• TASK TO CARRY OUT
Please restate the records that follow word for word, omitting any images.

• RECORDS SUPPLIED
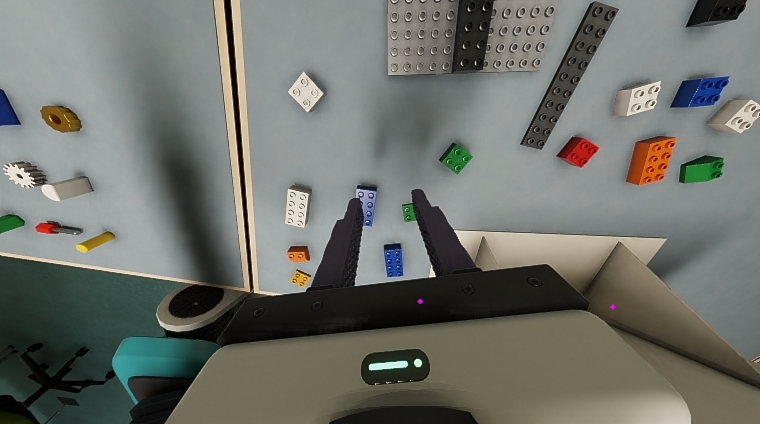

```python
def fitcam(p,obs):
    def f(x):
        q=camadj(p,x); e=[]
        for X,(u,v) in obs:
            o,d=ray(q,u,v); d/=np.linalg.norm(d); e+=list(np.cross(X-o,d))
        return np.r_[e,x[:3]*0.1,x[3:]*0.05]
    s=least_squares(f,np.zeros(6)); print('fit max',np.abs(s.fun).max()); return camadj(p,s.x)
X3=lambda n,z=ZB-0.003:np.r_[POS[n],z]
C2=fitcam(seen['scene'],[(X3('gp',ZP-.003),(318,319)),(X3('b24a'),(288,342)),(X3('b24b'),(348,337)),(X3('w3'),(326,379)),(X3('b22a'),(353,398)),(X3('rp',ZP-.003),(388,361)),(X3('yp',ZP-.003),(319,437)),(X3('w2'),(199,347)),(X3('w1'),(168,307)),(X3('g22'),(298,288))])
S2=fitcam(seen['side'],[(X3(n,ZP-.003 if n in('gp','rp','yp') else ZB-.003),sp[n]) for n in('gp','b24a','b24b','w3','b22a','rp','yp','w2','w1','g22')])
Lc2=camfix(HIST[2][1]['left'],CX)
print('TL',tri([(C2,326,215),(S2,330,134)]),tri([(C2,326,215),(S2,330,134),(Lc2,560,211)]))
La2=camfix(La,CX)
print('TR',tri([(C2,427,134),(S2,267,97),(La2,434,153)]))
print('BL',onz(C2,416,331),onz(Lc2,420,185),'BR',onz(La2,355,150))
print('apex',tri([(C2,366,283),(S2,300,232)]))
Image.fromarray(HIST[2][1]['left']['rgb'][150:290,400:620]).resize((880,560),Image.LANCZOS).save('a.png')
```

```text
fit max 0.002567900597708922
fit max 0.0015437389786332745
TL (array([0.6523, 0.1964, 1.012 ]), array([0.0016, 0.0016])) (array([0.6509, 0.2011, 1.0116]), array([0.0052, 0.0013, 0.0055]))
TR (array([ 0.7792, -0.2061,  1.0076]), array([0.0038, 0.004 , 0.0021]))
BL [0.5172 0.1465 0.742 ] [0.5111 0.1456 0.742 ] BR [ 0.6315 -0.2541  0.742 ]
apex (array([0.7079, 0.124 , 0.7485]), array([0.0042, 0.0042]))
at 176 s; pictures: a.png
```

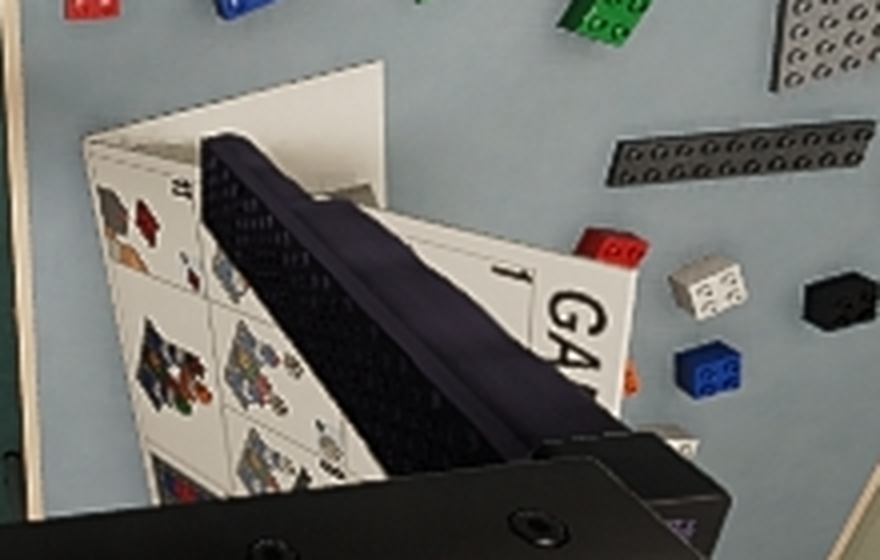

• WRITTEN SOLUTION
```python
def fitcam(p,obs):
    def f(x):
        q=camadj(p,x); e=[]
        for X,(u,v) in obs:
            o,d=ray(q,u,v); d/=np.linalg.norm(d); e+=list(np.cross(X-o,d))
        return np.r_[e,x[:3]*0.1,x[3:]*0.05]
    s=least_squares(f,np.zeros(6)); print('fit max',np.abs(s.fun).max()); return camadj(p,s.x)
X3=lambda n,z=ZB-0.003:np.r_[POS[n],z]
C2=fitcam(seen['scene'],[(X3('gp',ZP-.003),(318,319)),(X3('b24a'),(288,342)),(X3('b24b'),(348,337)),(X3('w3'),(326,379)),(X3('b22a'),(353,398)),(X3('rp',ZP-.003),(388,361)),(X3('yp',ZP-.003),(319,437)),(X3('w2'),(199,347)),(X3('w1'),(168,307)),(X3('g22'),(298,288))])
S2=fitcam(seen['side'],[(X3(n,ZP-.003 if n in('gp','rp','yp') else ZB-.003),sp[n]) for n in('gp','b24a','b24b','w3','b22a','rp','yp','w2','w1','g22')])
Lc2=camfix(HIST[2][1]['left'],CX)
print('TL',tri([(C2,326,215),(S2,330,134)]),tri([(C2,326,215),(S2,330,134),(Lc2,560,211)]))
La2=camfix(La,CX)
print('TR',tri([(C2,427,134),(S2,267,97),(La2,434,153)]))
print('BL',onz(C2,416,331),onz(Lc2,420,185),'BR',onz(La2,355,150))
print('apex',tri([(C2,366,283),(S2,300,232)]))
Image.fromarray(HIST[2][1]['left']['rgb'][150:290,400:620]).resize((880,560),Image.LANCZOS).save('a.png')
```

```text
fit max 0.002567900597708922
fit max 0.0015437389786332745
TL (array([0.6523, 0.1964, 1.012 ]), array([0.0016, 0.0016])) (array([0.6509, 0.2011, 1.0116]), array([0.0052, 0.0013, 0.0055]))
TR (array([ 0.7792, -0.2061,  1.0076]), array([0.0038, 0.004 , 0.0021]))
BL [0.5172 0.1465 0.742 ] [0.5111 0.1456 0.742 ] BR [ 0.6315 -0.2541  0.742 ]
apex (array([0.7079, 0.124 , 0.7485]), array([0.0042, 0.0042]))
at 176 s; pictures: a.png
```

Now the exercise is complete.